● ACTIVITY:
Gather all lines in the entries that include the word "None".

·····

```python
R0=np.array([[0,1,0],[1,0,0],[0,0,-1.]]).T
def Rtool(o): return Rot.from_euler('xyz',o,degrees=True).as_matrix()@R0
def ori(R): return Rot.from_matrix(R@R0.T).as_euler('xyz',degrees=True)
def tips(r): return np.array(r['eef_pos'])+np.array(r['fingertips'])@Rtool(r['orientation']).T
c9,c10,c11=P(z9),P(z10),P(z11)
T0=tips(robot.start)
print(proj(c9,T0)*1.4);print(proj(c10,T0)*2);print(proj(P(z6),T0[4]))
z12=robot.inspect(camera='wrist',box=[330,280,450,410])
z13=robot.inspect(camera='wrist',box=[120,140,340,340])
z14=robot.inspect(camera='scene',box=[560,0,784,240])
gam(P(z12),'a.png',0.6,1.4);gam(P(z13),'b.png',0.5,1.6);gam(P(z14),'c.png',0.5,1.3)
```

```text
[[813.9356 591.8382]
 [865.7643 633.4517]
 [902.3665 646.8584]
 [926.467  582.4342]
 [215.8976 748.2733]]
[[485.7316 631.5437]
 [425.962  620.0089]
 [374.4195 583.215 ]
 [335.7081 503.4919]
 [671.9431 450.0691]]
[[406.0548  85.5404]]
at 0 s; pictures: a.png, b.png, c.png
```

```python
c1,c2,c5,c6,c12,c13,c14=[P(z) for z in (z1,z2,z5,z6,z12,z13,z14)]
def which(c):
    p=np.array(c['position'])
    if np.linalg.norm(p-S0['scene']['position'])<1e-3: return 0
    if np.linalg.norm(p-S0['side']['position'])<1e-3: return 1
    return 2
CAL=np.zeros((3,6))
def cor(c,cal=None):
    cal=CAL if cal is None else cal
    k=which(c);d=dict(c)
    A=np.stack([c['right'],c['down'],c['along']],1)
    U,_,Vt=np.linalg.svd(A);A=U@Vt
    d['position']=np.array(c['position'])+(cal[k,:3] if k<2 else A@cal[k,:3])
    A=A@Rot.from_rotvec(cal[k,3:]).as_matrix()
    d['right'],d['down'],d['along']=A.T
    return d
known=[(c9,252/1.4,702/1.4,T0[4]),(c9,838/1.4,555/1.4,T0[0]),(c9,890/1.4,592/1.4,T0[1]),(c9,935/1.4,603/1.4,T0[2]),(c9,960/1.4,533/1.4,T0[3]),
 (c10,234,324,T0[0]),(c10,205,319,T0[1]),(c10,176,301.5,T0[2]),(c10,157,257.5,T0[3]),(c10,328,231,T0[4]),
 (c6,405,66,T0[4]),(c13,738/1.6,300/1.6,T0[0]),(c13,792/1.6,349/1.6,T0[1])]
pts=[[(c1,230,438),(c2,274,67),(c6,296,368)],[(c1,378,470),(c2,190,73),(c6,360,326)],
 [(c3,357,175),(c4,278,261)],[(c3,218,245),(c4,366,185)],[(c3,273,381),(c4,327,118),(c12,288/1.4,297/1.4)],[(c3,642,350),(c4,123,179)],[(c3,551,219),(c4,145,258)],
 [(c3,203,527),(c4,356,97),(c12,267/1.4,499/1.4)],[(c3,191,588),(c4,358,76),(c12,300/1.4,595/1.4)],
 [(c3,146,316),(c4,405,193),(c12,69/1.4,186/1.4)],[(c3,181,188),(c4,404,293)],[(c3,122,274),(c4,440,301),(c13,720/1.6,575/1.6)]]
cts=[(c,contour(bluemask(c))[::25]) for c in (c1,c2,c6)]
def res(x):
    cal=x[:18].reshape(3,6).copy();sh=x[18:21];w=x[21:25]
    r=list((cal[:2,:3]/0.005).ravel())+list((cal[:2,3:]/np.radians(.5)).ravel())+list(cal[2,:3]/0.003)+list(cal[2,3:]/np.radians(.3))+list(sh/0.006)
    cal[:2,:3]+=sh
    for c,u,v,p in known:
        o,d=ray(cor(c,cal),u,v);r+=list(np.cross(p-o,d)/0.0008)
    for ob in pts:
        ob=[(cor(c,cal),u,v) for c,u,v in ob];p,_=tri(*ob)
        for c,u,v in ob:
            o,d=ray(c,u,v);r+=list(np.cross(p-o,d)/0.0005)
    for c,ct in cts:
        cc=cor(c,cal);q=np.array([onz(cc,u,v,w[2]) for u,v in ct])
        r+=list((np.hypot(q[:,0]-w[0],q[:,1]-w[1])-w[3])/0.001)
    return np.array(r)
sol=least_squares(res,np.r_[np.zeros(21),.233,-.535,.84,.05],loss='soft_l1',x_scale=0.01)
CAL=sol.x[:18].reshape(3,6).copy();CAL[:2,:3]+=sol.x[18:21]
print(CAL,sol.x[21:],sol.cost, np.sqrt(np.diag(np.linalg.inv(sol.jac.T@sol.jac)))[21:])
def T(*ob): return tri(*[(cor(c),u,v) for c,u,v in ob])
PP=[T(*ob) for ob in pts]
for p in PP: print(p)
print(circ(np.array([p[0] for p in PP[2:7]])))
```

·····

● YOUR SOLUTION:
def cor(c,cal=None):
    cal=CAL if cal is None else cal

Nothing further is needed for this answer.